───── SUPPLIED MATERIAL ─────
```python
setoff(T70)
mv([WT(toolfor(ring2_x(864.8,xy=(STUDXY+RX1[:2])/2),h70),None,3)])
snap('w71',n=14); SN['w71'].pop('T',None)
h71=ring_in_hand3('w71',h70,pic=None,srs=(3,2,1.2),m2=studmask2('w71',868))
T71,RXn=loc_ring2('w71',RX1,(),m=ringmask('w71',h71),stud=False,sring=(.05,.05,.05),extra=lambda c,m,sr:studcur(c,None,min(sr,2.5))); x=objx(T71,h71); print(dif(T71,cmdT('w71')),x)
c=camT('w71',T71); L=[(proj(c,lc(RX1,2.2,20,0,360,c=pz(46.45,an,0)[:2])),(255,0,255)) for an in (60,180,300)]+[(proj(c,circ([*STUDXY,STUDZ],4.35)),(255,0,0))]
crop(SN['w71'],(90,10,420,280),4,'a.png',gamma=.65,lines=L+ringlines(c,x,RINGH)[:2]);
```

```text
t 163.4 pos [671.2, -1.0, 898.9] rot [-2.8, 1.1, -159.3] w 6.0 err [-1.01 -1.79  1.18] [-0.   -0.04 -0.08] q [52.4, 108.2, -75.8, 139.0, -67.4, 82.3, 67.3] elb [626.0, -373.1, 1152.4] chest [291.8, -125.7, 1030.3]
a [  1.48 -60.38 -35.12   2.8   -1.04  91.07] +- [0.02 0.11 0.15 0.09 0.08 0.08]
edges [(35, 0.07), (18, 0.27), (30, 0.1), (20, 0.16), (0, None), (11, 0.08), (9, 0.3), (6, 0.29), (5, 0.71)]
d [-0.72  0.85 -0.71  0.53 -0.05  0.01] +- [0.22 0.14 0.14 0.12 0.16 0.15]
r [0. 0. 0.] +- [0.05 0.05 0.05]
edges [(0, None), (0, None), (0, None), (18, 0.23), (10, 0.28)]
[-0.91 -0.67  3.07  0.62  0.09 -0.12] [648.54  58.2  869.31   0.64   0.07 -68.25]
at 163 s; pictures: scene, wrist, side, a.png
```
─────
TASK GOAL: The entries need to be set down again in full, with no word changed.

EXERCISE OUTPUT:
```python
setoff(T70)
mv([WT(toolfor(ring2_x(864.8,xy=(STUDXY+RX1[:2])/2),h70),None,3)])
snap('w71',n=14); SN['w71'].pop('T',None)
h71=ring_in_hand3('w71',h70,pic=None,srs=(3,2,1.2),m2=studmask2('w71',868))
T71,RXn=loc_ring2('w71',RX1,(),m=ringmask('w71',h71),stud=False,sring=(.05,.05,.05),extra=lambda c,m,sr:studcur(c,None,min(sr,2.5))); x=objx(T71,h71); print(dif(T71,cmdT('w71')),x)
c=camT('w71',T71); L=[(proj(c,lc(RX1,2.2,20,0,360,c=pz(46.45,an,0)[:2])),(255,0,255)) for an in (60,180,300)]+[(proj(c,circ([*STUDXY,STUDZ],4.35)),(255,0,0))]
crop(SN['w71'],(90,10,420,280),4,'a.png',gamma=.65,lines=L+ringlines(c,x,RINGH)[:2]);
```

```text
t 163.4 pos [671.2, -1.0, 898.9] rot [-2.8, 1.1, -159.3] w 6.0 err [-1.01 -1.79  1.18] [-0.   -0.04 -0.08] q [52.4, 108.2, -75.8, 139.0, -67.4, 82.3, 67.3] elb [626.0, -373.1, 1152.4] chest [291.8, -125.7, 1030.3]
a [  1.48 -60.38 -35.12   2.8   -1.04  91.07] +- [0.02 0.11 0.15 0.09 0.08 0.08]
edges [(35, 0.07), (18, 0.27), (30, 0.1), (20, 0.16), (0, None), (11, 0.08), (9, 0.3), (6, 0.29), (5, 0.71)]
d [-0.72  0.85 -0.71  0.53 -0.05  0.01] +- [0.22 0.14 0.14 0.12 0.16 0.15]
r [0. 0. 0.] +- [0.05 0.05 0.05]
edges [(0, None), (0, None), (0, None), (18, 0.23), (10, 0.28)]
[-0.91 -0.67  3.07  0.62  0.09 -0.12] [648.54  58.2  869.31   0.64   0.07 -68.25]
at 163 s; pictures: scene, wrist, side, a.png
```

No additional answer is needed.